Live: Gavin Bryars and the Tasmanian Symphony Orchestra perform ‘Jesus’ Blood Never Fails Me Yet’ – Dark Mofo Festival 2021


Dark Mofo has been through an abyss, assailed at all sides by a potent cocktail of challenges stemming from its prescient cancellation last year due to COVID, missteps on the way to curating a challenging agenda this year, the virtual ban on overseas tourists and the ever present threat of lockdowns domestically (in fact one of the largest sources of patronage comes from Melbourne which was at the end of a lockdown period at the Festival began). And yet despite this, bruised and battered as they must feel, Leigh Carmichael (festival director) and his staff have put together an amazing agenda in a shortened span of a week.

With artist in residence Thurston Moore, the agenda was heavily flavoured towards local Australian acts, and there was a lot of spectacular events crammed in the seven days and nights. Strong rumours persist that this could be the last ever Dark Mofo. I sincerely hope not.

One not to be missed event for me was the performance by Gavin Bryars of his seminal piece ‘Jesus’ Blood Never Failed Me Yet’ – celebrating fifty years since its release.

Richard Gavin Bryars (born 16 January 1943) is an English composer and double bassist. He has worked in jazz, free improvisation, minimalism, historicism, avant-garde, and experimental music. ‘Jesus’ Blood Never Failed Me Yet’ is a legendary 1971 composition by Bryars based on a loop of an unknown homeless man singing a brief improvised stanza. The loop was the singer’s recollection of the chorus of a Gospel hymn, by James M Black, published in 1911.

It was quite frankly an amazing coup for the Dark Mofo Festival to get Bryars – now in his late seventies – to Hobart to preform this iconic piece of music with the esteemed Tasmanian Symphony Orchestra (TSO) on its fiftieth birthday. The piece has had varied perfomance times – once overnight for 12 hours – but tonight we were privy to a 40 minute version. In introducing the piece, Bryers very humbly acknowledged his presence in Australia while there were still 35,000 Australian overseas unable to return (Australia has one of the strictest travel restrictions in place in the world). He joked about his perfomance being deemed a critical cultural contribution but, in reality, such was the special nature of the perfomance at this time, at this place, how could it not be describes as thus.

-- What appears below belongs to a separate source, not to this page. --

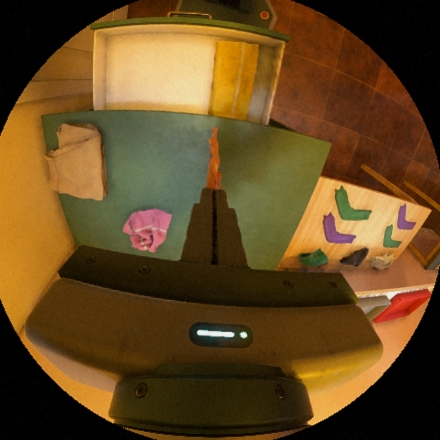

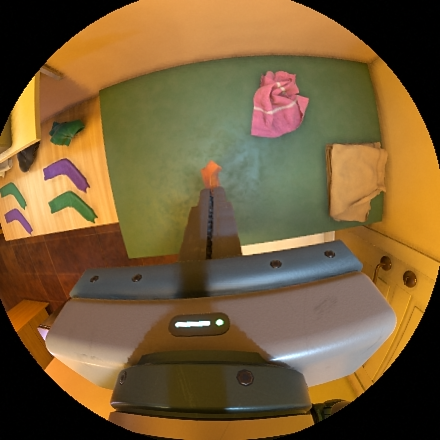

The most challenging element to this piece is the looped tape of the man singing that continues throughout the performance with the refrain:

Never failed me yet, never failed me yet, Jesus’ blood never failed me yet, there’s one thing I know, for he loves me so… Jesus’ blood never failed me yet

The ancient voice is frail, earnest, and filled with a sense of pathos. As the looped tape plays, the TSO sends waves of music – written at a key appropriate to the sung refrain – that slowly and immeasurably ascend in movements as each refrain ends. Horns kick in and strings awaken, reverting the sung words to a mere percussive element. The looped words become something special: like a mantra – meditative, immersive, even alien. It was too much for some audiences members who left (ironically minutes before the piece ended). The TSO magnificently delivered the nuanced music – serving first as a backdrop or undercurrent, slowly shrugging its way ahead of the looped vocals to become the driving force, before receding to silence as the tape looped out.

It was a magnificent perfomance – Bryars directing, cajoling, entreating the orchestra with delicate fingers and subtlety, perched on his stool. He noted in his introduction that the amount of times he had heard the looped refrain would reach millions in total since the piece was written, but that he remained moved by its passion and intonation. And indeed, the images evoked by this refrain are remarkable – the blind passion of a homeless man with his faith and optimism. A rare and beautiful evening.

Brayers and the TSO played a couple of pieces before the main event – one ‘A Hut in Toyama’ – that were elegant and elegiac pieces – one underpinned by a simple but mesmerising piano arpeggio that recalled the regal atmosphere of something by Sigur Ros.